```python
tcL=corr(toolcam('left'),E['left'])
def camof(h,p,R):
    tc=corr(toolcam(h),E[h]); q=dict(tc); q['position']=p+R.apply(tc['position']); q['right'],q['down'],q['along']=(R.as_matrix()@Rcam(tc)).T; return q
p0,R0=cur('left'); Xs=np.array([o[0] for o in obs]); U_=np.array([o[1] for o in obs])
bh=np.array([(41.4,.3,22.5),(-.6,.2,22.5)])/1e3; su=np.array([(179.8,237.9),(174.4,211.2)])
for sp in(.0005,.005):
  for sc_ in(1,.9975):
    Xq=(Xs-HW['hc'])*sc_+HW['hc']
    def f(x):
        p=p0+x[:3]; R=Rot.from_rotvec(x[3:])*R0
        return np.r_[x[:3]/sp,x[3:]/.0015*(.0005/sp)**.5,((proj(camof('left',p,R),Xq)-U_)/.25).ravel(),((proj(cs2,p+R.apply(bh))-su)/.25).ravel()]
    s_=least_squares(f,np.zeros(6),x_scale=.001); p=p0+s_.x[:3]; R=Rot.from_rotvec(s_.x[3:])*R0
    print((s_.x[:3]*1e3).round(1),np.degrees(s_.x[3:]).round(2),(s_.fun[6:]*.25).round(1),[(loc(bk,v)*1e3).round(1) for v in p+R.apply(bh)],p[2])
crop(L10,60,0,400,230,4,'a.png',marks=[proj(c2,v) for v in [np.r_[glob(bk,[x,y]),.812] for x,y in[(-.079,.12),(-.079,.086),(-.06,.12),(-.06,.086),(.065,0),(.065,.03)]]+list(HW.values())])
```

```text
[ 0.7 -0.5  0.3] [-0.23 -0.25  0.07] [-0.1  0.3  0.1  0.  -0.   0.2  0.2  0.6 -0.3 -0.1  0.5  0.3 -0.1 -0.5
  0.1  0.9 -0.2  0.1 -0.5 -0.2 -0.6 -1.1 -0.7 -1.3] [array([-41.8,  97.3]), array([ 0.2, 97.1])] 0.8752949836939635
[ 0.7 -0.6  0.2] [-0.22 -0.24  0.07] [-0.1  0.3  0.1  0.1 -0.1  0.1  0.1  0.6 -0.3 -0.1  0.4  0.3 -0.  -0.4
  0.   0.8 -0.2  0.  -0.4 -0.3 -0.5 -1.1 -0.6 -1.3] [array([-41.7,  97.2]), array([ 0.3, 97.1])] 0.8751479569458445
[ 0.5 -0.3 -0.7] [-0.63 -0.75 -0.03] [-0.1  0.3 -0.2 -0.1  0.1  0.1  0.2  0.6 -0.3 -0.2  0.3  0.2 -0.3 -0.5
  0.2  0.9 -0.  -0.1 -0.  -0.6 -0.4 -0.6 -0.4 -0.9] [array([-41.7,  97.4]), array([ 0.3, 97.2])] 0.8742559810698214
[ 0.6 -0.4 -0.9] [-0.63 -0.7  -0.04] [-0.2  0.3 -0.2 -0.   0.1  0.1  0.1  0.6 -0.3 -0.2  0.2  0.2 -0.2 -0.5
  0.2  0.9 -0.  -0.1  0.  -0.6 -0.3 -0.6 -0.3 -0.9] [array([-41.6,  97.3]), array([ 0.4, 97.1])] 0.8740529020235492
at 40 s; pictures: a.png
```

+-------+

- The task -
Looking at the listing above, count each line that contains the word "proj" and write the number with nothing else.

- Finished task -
2